Baik dari sisi perkembangan ekonomi baik global, domestik, maupun kondisi sektor keuangan secara keseluruhan. Semua indikator dibahas dalam Rapat Dewan Gubernur (RDG) bulanan yang terus update secara berkesinambungan.
Perry optimistis ekonomi Indonesia di tahun depan akan lebih baik dengan pertumbuhan ekonomi lebih tinggi. Inflasi diproyeksi juga akan tetap terkendali, tingkat Defisit Transaksi Berjalan (CAD) juga masih rendah yakni sekitar 1,5 persen Produk Domestik Bruto (PDB).
"Tahun depan, kami meyakini aliran portofolio asing ke Indonesia juga akan lebih besar, baik untuk pendanaan APBN, pasar modal, dan juga untuk mendukung pertumbuhan ekonomi kita," kata dia.

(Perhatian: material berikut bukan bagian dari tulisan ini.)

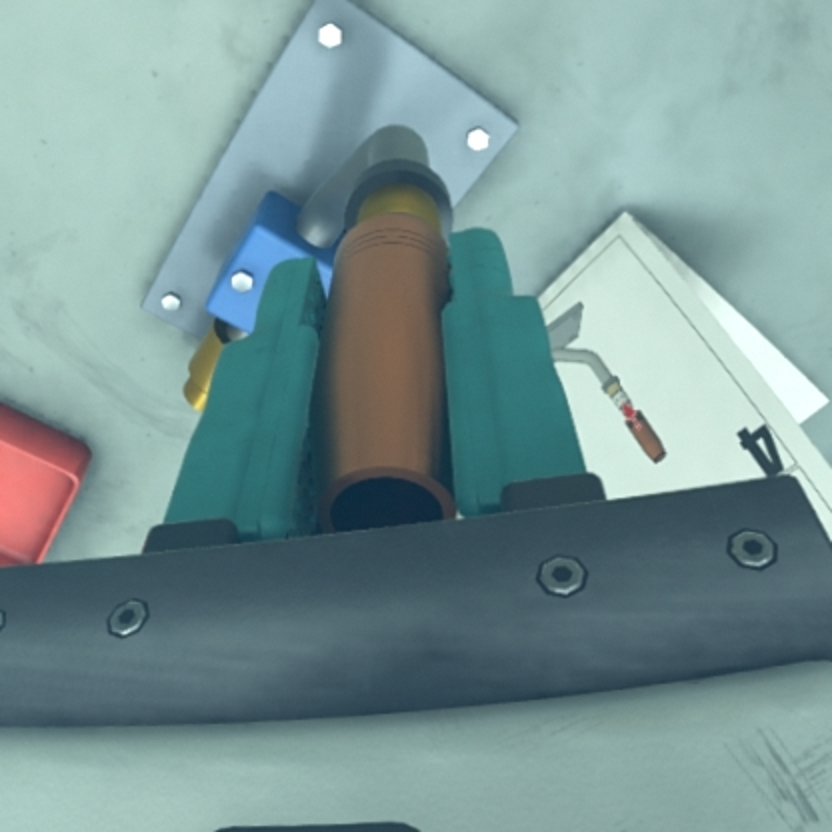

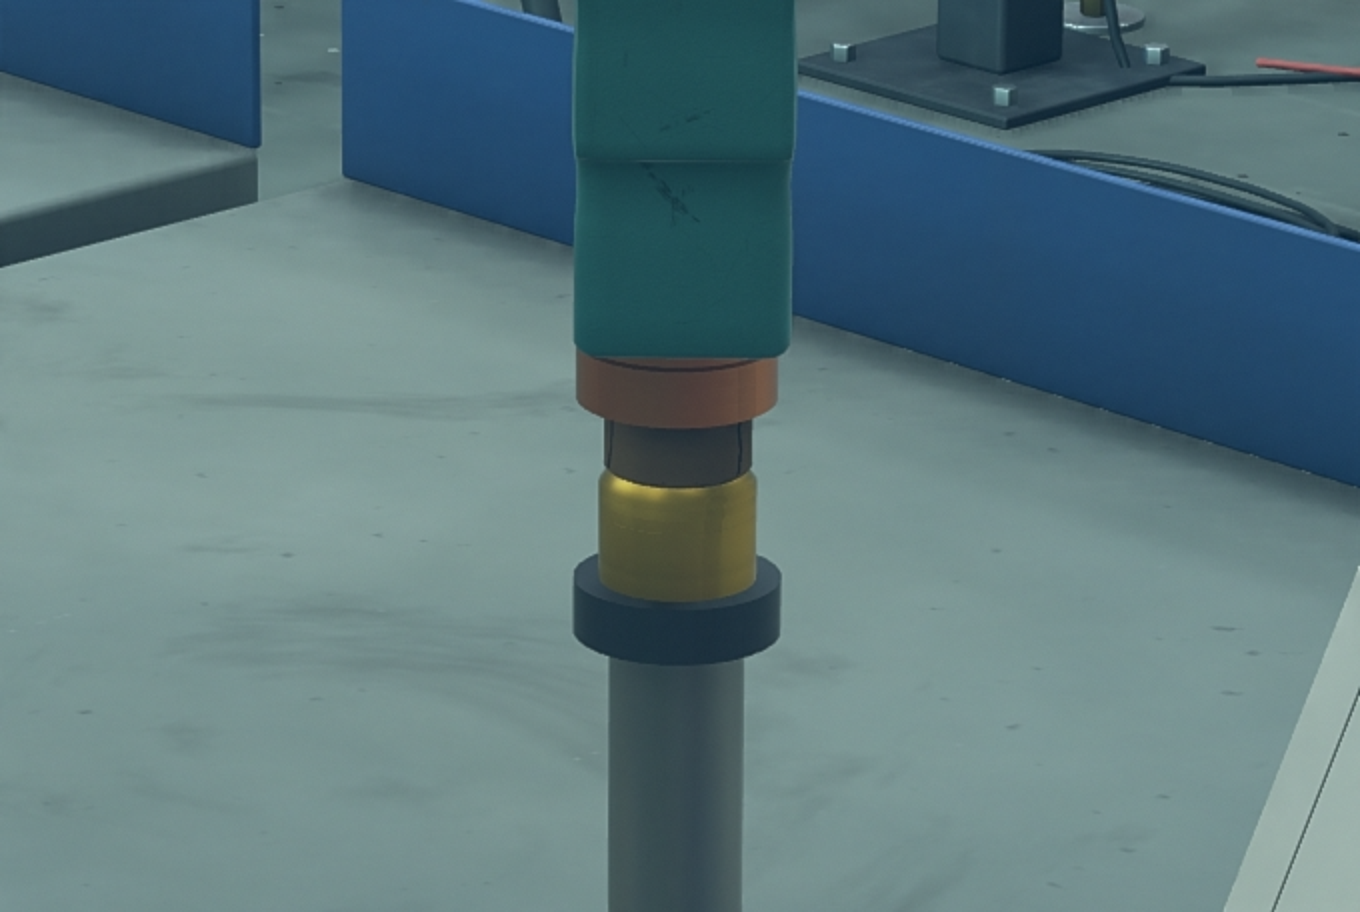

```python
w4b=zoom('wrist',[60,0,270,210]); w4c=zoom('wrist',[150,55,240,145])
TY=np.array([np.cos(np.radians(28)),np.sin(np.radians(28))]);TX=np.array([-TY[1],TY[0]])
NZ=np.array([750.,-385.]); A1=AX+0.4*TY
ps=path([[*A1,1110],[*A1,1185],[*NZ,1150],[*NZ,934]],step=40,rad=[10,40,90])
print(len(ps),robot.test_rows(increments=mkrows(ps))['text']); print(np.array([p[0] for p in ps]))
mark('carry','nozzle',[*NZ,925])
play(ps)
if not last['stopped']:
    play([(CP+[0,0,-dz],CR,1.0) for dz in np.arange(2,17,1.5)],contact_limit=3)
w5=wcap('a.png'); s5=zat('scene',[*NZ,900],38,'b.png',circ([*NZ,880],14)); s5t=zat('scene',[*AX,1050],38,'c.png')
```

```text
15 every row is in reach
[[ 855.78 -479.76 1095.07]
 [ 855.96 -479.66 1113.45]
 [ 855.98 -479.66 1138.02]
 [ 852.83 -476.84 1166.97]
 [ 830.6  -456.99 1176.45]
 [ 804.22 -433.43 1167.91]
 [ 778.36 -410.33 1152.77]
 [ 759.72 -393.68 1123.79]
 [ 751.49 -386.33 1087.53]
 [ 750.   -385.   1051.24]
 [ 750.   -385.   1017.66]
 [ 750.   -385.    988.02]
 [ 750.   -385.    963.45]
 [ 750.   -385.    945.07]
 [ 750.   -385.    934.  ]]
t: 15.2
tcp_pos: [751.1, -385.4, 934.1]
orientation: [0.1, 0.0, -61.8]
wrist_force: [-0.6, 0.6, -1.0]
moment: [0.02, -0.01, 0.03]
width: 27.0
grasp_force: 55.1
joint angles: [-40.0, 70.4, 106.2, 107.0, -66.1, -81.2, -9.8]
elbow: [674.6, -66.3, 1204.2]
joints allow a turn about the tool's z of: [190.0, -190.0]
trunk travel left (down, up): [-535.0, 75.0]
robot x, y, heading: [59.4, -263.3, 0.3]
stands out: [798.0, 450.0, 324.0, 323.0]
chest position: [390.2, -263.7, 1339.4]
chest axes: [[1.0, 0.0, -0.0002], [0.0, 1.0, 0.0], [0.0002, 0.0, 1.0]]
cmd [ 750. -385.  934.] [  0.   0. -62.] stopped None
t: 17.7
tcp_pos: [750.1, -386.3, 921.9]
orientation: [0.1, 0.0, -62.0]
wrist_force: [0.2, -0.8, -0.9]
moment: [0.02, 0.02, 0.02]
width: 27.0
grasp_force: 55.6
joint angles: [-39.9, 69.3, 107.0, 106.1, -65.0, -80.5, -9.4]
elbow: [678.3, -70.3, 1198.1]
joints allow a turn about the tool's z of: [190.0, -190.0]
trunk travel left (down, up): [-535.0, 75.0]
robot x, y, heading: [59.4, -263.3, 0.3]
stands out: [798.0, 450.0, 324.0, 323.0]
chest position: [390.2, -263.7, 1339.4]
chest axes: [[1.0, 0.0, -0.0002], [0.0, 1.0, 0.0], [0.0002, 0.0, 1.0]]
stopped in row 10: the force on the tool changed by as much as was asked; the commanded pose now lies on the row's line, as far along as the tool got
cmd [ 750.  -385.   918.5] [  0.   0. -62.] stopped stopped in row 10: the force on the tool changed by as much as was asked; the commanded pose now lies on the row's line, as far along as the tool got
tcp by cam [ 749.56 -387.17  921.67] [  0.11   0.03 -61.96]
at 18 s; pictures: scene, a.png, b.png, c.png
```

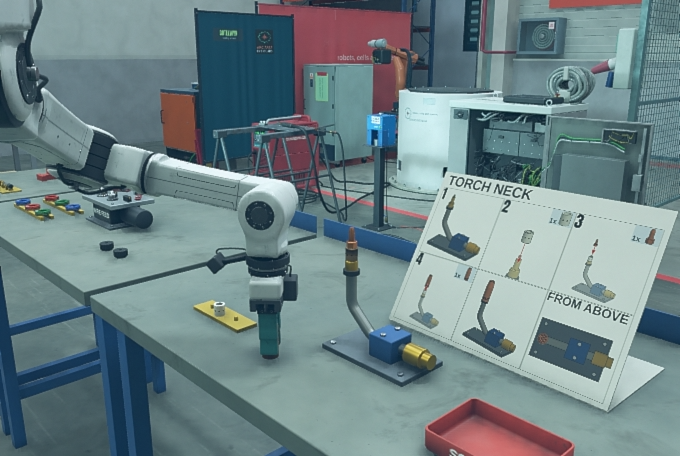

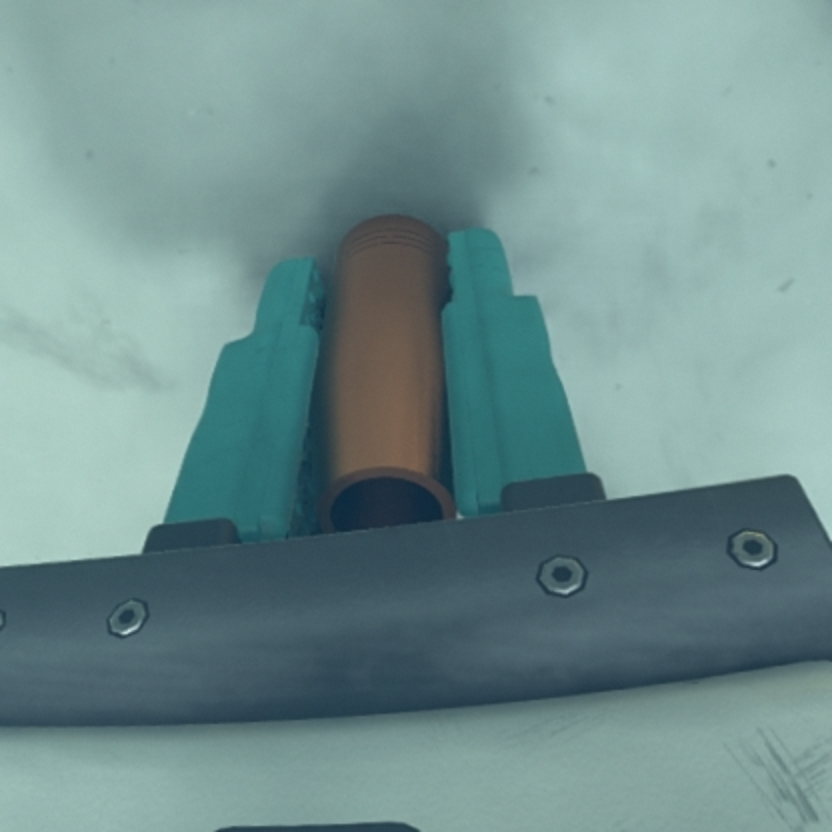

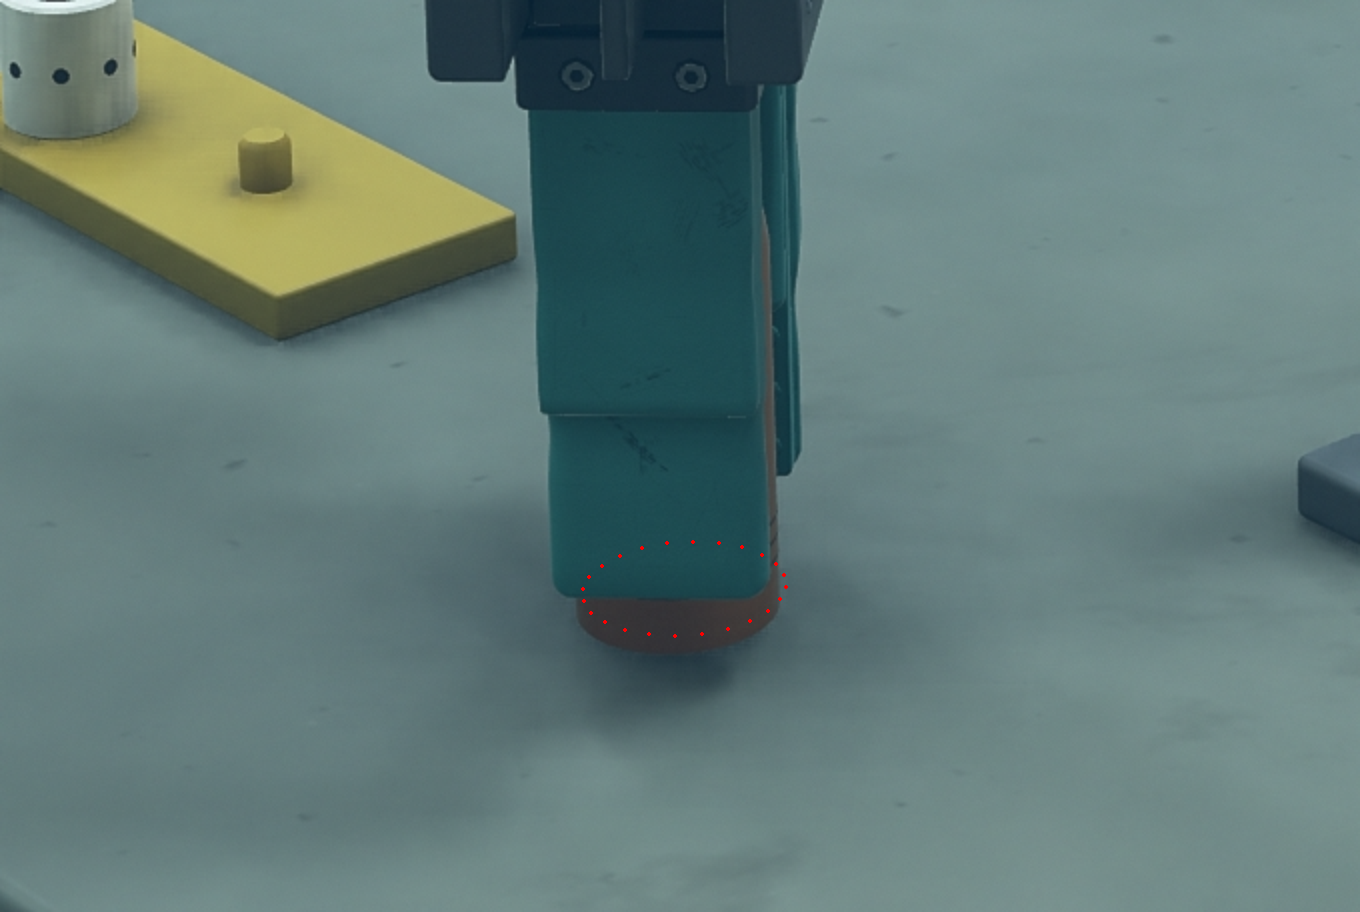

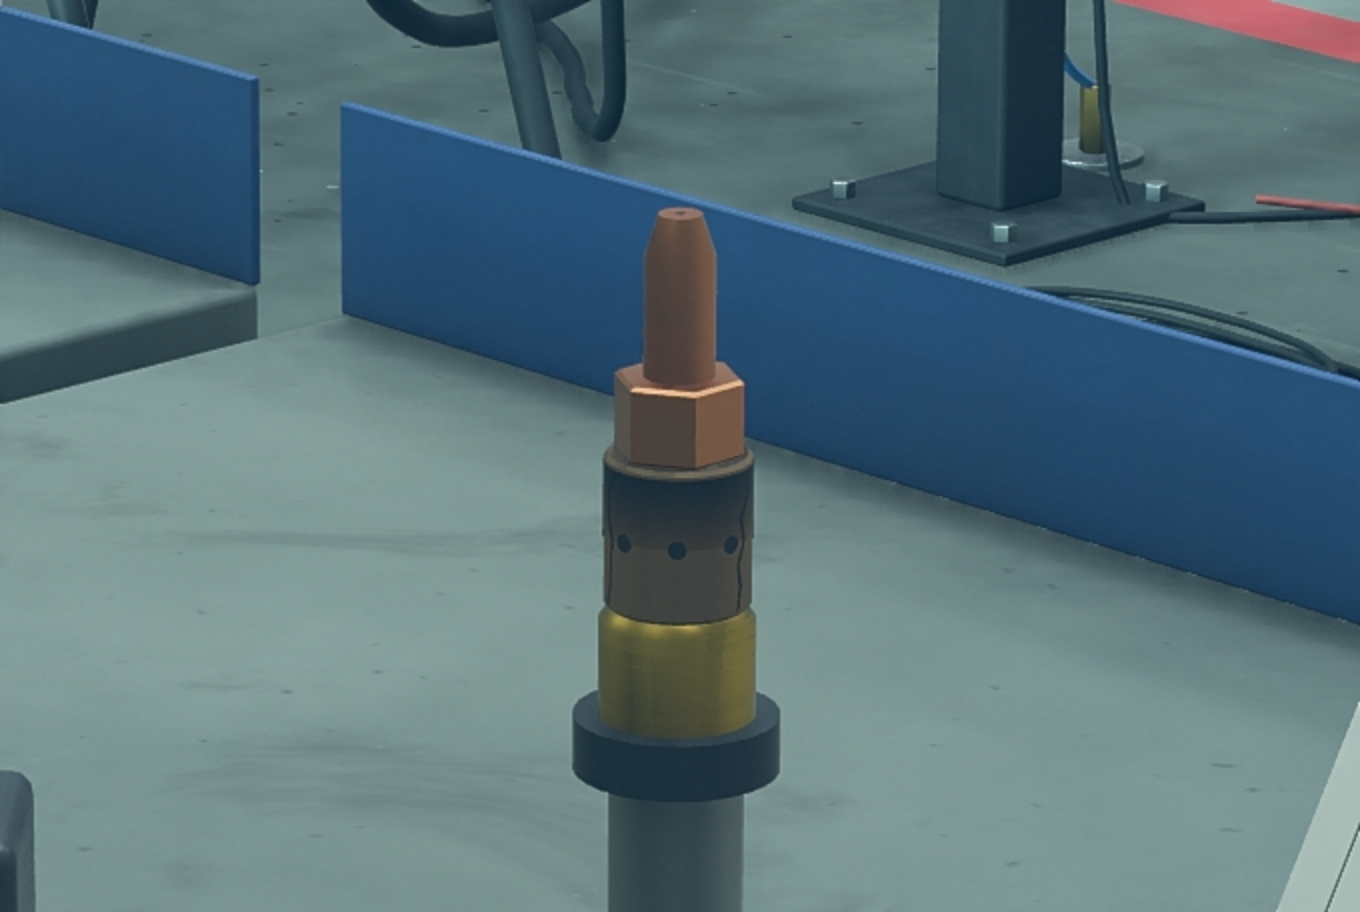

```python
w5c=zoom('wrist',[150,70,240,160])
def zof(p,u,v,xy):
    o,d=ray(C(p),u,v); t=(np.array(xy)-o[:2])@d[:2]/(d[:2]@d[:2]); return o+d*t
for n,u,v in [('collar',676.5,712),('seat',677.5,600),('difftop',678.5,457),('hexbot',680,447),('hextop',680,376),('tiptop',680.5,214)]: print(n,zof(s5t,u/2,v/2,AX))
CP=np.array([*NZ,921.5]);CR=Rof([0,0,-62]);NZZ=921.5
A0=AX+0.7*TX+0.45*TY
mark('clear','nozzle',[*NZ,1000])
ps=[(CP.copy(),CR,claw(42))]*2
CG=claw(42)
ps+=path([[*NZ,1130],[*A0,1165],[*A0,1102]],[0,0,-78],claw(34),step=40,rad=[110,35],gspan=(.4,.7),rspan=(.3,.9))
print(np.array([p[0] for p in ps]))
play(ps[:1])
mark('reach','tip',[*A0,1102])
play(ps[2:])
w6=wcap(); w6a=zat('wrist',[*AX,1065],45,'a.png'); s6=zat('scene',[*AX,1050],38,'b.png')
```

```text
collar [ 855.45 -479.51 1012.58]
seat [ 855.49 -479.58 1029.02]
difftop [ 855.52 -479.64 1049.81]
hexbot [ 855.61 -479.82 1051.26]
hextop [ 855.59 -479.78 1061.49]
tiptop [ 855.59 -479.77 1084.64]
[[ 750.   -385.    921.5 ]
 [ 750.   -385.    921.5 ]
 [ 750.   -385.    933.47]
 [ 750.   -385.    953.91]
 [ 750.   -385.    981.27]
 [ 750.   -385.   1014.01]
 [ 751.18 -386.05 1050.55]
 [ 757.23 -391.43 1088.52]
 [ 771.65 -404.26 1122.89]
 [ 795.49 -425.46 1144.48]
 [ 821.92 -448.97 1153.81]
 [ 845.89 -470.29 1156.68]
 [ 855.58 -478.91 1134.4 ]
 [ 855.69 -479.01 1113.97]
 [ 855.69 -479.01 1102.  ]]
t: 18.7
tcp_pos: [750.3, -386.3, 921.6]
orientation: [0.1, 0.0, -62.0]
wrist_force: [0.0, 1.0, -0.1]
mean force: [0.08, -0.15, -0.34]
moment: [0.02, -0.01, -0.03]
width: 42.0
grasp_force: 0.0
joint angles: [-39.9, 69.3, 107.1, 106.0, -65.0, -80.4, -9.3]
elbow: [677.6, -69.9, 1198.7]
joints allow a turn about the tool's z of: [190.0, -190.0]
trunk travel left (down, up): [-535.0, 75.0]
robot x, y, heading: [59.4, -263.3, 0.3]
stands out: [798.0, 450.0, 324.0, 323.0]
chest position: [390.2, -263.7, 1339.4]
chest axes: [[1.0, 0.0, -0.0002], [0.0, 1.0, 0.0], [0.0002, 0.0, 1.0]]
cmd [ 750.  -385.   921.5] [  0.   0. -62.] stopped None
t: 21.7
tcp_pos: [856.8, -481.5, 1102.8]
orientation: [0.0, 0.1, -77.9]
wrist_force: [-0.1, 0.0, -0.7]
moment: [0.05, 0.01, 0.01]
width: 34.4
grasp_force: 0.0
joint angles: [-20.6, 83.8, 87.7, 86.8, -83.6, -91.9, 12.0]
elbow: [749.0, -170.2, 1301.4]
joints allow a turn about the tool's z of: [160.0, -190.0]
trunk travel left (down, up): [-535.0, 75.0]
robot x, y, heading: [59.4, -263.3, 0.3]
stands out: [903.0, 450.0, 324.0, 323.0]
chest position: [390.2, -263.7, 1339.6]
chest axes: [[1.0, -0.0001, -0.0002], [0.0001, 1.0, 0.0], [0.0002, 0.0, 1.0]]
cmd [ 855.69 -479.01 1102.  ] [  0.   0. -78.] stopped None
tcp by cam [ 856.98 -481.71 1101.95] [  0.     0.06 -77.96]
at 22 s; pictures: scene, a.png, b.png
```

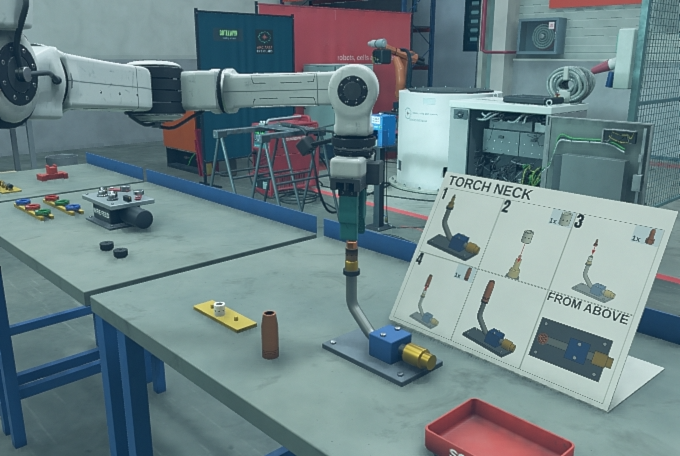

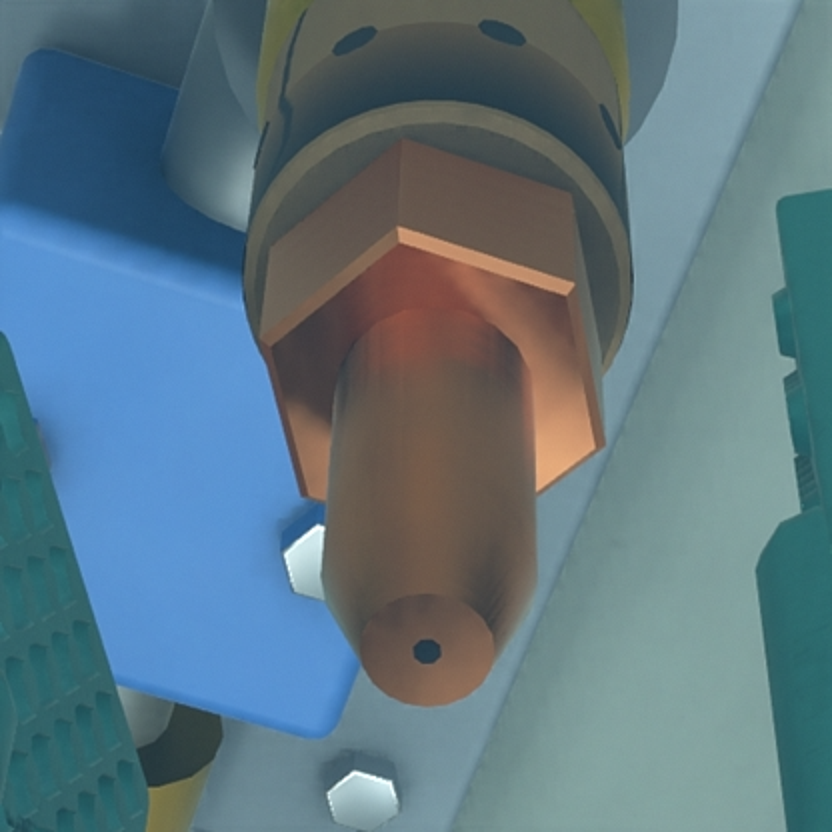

Ini pun tentu saja akan mendukung stabilitas nilai tukar rupiah. Sementara itu, sepanjang 2020, BI terus melanjutkan kegiatan stabilisasi sistem moneter dan makroprudensial yang longgar. Selama kuartal III 2020, suku bunga kebijakan BI kembali diturunkan 25 bps menjadi empat persen.
Dengan demikian pada tahun 2020 BI sudah menurunkan 100 bps atau 200 bps sejak Juli 2019. BI juga memperkuat bauran kebijakan. Pertama melanjutkan kebijakan stabilisasi nilai tukar rupiah sejalan dengan fundamental dan mekanisme pasar.
Kedua, melanjutkan ekspansi atau injeksi likuiditas atau yang biasa disebut Quantitative Easing ke pasar keuangan dan perbankan. Ketiga, melanjutkan komitmen pendanaan APBN tahun 2020 melalui pembelian surat utang negara dari pasar perdana serta mendukung program pemulihan ekonomi nasional.
Keempat, memperpanjang periode insentif kelonggaran Giro Wajib Minimum (GWM) sebesar 50 bps bagi bank yang melakukan kredit UMKM. Serta, ekspor impor, kredit non UMKM sektor prioritas dalam program ekonomi nasional sampai 30 Juni 2021.
Kelima, memberikan jasa giro kepada bank yang memenuhi kewajiban GWM dalam rupiah. Dan keenam, melanjutkan perluasan akseptasi QRIS untuk percepatan pemulihan ekonomi dan keuangan digital khususnya UMKM sebagai bagian dari upaya pemulihan ekonomi nasional.